Specific genes and environmental factors

Our results for the local environmental adaptation of disease risk SNPs led us to
examine gene annotations of SNPs that had significant p-values from Bayenv as well as R
2
values that were significantly higher than those derived from the null distributions
created with sets of resampled SNPs.

Many genes that showed signals of adaptation in Bayenv 24], 25] and our analysis, and all genes that showed both signals with two or more environmental
variables, had functions related to the immune system. In some cases, one SNP was
associated with multiple environments and in other cases, multiple SNPs near the same
gene accounted for the environmental associations. Genes that were significant with
at least two variables include: BTNL2 for alopecia areata, NOD2 for Crohn’s disease,
PLA2R1 for membranous neuropathy, LMO1 for neuroblastoma, and TNPO3, UBE2L3, HLA-DRA,
and HIC2 for systemic lupus erythematosus.

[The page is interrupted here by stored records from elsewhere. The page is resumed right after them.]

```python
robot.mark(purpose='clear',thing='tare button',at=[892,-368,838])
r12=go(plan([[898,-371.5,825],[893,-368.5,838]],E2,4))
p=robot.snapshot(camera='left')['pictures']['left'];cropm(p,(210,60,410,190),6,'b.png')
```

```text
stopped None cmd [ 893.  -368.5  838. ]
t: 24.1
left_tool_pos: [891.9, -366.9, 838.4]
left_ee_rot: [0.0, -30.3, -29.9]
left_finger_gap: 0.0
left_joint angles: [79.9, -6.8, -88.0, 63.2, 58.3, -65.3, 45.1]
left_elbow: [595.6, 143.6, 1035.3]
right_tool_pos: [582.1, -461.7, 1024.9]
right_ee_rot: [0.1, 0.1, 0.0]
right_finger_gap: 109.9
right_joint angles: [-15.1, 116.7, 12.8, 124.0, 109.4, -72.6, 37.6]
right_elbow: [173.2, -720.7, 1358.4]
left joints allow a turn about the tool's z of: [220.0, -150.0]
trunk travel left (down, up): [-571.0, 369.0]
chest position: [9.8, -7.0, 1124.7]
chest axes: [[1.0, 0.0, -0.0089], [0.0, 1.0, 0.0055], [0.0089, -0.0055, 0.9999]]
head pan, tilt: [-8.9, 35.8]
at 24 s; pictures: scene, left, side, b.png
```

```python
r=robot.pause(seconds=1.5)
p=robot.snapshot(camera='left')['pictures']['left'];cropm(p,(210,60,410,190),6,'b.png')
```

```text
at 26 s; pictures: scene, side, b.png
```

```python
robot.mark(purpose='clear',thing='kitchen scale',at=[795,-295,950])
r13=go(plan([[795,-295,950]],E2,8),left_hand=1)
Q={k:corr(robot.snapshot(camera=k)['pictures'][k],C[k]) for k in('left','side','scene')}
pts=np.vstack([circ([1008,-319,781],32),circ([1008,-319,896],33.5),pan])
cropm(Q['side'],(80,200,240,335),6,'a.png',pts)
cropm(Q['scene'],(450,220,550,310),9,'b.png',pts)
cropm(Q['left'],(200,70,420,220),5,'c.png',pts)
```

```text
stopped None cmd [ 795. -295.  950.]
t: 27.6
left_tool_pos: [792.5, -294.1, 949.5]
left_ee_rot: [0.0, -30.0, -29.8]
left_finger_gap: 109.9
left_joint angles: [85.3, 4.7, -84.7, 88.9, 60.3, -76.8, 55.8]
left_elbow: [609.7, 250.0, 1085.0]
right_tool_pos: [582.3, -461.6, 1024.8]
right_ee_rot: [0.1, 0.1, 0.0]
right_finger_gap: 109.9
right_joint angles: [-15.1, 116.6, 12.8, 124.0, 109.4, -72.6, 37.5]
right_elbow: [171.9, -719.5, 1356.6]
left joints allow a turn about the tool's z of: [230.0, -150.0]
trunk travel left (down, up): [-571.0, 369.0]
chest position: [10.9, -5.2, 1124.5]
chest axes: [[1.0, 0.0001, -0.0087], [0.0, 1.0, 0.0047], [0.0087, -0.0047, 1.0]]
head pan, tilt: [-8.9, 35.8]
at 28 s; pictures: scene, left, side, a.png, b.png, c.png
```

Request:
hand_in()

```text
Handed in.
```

For asthma, several genes were significant in both Bayenv and our analysis. SNPs located
within 10 kb of the DENND1B gene and SNPs within 10 kb of the CRB1 gene were significant
for summer humidity. The DENND1B protein is important in the innate and adaptive immune
response to previously encountered antigens. It is part of the signaling pathway for
inflammatory response, and is associated with moderate to severe cases of asthma 26]. SNPs within 10 kb of the RORA gene and SNPs within 10 kb of the IL2RB gene were
significant for summer radiation flux. SNPs near the RORA gene were also significant
for latitude, summer maximum temperature, and winter minimum temperature. RORA is
a component of the mammalian circadian clock 27], and is involved in lipoprotein metabolism 28] and lipid homeostasis in muscle cells 29]. These functions could help explain the signals of adaptation of this asthma-associated
gene with summer and winter temperature.

For prostate cancer, SNPs located within 10 kb the KLK3 gene were significant for
summer radiation flux, winter humidity, and latitude in Bayenv. The KLK3 gene produces
prostate specific antigen (PSA), a widely used biomarker for prostate cancer 30].